We have to do both. I'm sure you're familiar with James Surowiecki's book [The Wisdom of Crowds]. He has this great story of Francis Galton's visit to a livestock show in 1906. Galton's motive was to show that the average person wasn't very smart. His basic theory was we should leave government to the smart few and not to the masses. So he came upon this contest to guess the weight of a butchered and dressed ox. And what he discovered, quite to his frustration, was that the crowd was, in fact, exceedingly smart. The mean, as predicted by the crowd, was 1,197 pounds, and the actual weight was 1,198 pounds. It was a profound outcome." (http://www.fastcompany.com/magazine/160/regina-dugan-darpa)


Example

Three programs that are accelerating under Dugan's watch

  • Cyber Fast Track

The government has had trouble keeping up with threats to America's computer networks, which are constantly evolving.
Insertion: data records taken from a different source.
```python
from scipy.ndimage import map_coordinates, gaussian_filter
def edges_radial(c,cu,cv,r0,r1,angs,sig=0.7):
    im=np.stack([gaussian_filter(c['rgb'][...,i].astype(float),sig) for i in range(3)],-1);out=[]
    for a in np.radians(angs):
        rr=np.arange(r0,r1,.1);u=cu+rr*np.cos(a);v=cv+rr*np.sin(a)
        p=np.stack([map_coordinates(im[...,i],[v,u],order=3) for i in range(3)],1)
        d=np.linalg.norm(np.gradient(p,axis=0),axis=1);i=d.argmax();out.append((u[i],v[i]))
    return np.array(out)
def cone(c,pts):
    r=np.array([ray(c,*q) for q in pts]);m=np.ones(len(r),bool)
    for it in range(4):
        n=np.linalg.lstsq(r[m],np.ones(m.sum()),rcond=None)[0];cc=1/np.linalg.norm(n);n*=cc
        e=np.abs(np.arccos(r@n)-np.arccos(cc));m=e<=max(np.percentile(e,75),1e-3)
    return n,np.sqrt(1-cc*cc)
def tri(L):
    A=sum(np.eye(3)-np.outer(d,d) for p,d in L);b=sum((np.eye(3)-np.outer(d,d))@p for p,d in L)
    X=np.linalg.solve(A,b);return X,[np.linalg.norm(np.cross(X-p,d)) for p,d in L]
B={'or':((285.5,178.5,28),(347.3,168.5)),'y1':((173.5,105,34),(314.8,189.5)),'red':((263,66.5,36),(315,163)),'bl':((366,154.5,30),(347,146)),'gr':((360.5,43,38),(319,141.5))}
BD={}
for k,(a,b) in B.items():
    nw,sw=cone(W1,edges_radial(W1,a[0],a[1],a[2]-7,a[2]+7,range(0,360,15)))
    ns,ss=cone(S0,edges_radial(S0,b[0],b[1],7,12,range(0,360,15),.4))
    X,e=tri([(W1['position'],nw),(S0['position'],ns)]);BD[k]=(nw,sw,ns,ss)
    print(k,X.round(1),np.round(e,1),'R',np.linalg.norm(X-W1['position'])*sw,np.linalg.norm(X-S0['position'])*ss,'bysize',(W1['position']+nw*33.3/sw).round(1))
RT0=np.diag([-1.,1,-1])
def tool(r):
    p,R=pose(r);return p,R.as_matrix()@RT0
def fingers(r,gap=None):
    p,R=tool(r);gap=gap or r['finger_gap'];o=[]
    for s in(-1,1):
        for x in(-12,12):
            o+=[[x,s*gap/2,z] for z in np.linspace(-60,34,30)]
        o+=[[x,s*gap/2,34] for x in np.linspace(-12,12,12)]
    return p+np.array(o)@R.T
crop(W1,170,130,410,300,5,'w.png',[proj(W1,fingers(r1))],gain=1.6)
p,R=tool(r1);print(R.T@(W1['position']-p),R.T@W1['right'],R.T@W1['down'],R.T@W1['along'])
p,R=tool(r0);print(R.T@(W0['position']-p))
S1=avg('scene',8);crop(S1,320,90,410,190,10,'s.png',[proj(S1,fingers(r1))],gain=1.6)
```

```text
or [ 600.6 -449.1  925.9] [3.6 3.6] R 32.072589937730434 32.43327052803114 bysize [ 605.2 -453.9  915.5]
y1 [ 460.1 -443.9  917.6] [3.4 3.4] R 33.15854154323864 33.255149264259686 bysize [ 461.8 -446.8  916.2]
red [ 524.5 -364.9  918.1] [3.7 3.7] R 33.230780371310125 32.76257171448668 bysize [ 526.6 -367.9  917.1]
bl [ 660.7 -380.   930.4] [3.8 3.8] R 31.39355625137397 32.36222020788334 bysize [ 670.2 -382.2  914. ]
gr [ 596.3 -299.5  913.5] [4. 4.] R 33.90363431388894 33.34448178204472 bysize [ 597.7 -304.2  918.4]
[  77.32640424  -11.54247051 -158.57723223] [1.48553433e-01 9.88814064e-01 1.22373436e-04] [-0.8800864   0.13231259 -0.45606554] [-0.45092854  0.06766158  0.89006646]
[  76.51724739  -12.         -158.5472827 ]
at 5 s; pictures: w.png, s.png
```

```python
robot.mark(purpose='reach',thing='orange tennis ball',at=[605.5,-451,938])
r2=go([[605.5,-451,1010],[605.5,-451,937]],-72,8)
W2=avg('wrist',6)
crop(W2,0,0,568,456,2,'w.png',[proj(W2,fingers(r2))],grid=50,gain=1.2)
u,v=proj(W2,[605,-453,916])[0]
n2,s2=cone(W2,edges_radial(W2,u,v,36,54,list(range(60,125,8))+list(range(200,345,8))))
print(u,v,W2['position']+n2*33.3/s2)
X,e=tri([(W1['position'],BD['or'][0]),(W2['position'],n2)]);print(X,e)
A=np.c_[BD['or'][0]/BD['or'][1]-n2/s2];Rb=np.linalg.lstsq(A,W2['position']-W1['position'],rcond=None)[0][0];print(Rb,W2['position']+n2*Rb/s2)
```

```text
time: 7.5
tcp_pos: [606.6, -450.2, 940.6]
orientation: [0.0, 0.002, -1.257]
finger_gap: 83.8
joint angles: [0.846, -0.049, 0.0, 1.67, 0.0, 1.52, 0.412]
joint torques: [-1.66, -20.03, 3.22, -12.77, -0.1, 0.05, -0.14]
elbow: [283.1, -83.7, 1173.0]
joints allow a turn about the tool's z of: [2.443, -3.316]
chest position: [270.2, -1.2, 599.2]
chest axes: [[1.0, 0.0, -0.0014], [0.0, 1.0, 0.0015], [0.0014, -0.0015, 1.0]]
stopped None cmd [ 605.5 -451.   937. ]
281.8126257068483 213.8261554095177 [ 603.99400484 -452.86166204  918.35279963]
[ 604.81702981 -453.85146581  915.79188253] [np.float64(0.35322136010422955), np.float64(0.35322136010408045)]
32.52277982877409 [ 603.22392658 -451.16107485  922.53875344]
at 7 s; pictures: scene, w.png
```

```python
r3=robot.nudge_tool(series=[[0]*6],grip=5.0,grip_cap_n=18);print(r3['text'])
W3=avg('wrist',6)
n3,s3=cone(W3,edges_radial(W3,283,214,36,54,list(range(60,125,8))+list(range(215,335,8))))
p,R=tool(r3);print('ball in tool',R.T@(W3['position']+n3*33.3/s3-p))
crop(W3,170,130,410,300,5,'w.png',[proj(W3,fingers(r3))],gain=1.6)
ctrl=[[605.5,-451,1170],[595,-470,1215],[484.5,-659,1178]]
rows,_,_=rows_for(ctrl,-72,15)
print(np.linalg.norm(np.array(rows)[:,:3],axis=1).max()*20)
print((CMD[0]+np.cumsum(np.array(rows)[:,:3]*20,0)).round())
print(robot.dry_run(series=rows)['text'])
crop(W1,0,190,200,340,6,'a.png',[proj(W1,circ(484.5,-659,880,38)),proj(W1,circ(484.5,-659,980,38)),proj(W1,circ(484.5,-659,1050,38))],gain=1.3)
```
The solution: Deploy unorthodox strategies divined by a motley crew of unconventional players, including hackers, hobbyists, and independent researchers, while cutting bureaucratic red tape. Developers retain intellectual-property rights.


  • UAVForge

DARPA is crowdsourcing the design and construction of a portable, backpack-size unmanned aerial vehicle to fly into "critical environments" and conduct surveillance. Teams of inventors post their plans to a DARPA website where the crowd can weigh in with suggestions. Top teams are invited to demo their tech at a "fly-off" where the winning group will receive $100,000. A DARPA subcontractor will build prototypes that the inventors can demonstrate in a war-fighter exercise.


  • System F6

This crowdsourced approach to space-worthy hardware and software started three years ago with the goal of restructuring the way satellites, which run a minimum of $100 million to launch, are built. Instead of constructing a satellite as one big project, the idea is to break it into constituent pieces that can be built by different vendors of all sizes and specialties. Then each piece could be launched separately until all the parts join up in a virtual satellite formation in orbit, flying for the duration of the mission, and talking to each other wirelessly.